The department is closely affiliated with the Center for the Study of Brain, Mind, and Behavior (CSBMB), which fosters research on the neural underpinnings of psychological function. The CSBMB houses facilities for the study of brain function, including a research-dedicated, high-field fMRI scanner, an EEG laboratory, a TMS coil, an eye tracking laboratory, and high-performance computing facilities for data analysis and computational modeling. Seventeen faculty members from the department are affiliated with the CSBMB. Unique among research institutions that own and operate fMRI scanners, the CSBMB is the first facility to own a scanner that is run solely by neuroscientists that conduct basic research. Most scanners in the United States are located in clinical settings and are utilized primarily in applied research.

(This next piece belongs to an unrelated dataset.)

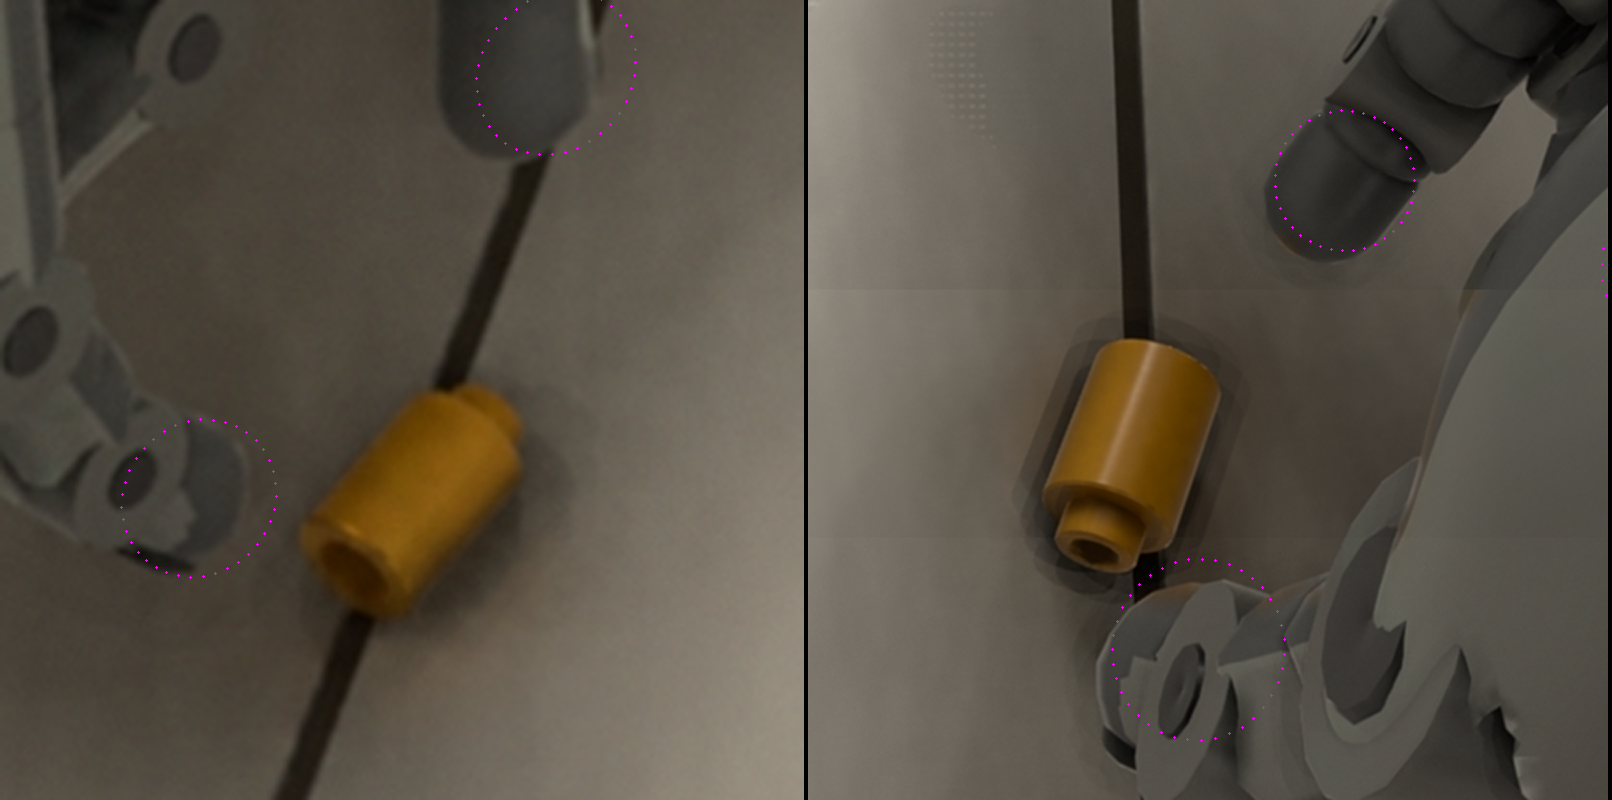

When the university unveiled its $1.75 billion capital campaign in 2007, it allocated $300 million to build a 240000 sqft headquarters for the department on a site of about 98 acre. The new psychology building, Peretsman-Scully Hall opened in December, 2013. It is in the shape of a half-circle cylinder, and consists of five floors above general ground level and one floor below ground level. The department shares this space with the Princeton Neuroscience Institute. The complex houses state-of-the-art labs, faculty offices, and classrooms in an attempt to push the university to the forefront of neuroscience and behavioral science research.

==Psychology Library==

In 1963, the department moved to Green Hall; a room located next to the lobby in the first floor served as the department's academic library. In 1968, two more rooms were added to house monographs and journal stacks. In 1990, the third journal room was moved into the basement to accommodate compact shelving. The Psychology Library, a branch of Princeton University Library, underwent significant renovations in 2002. The basement room was no longer used because the library gained a Reading Room, which has become a popular study space for psychology concentrators. A ramp that leads to the second room was built to ease the reshelving of materials. A librarian's office was built next to one of the computer clusters.

As of 2006, the Psychology Library contains a large collection of material. The library's collections was moved to Lewis Library with the completion of Peretsman-Scully Hall.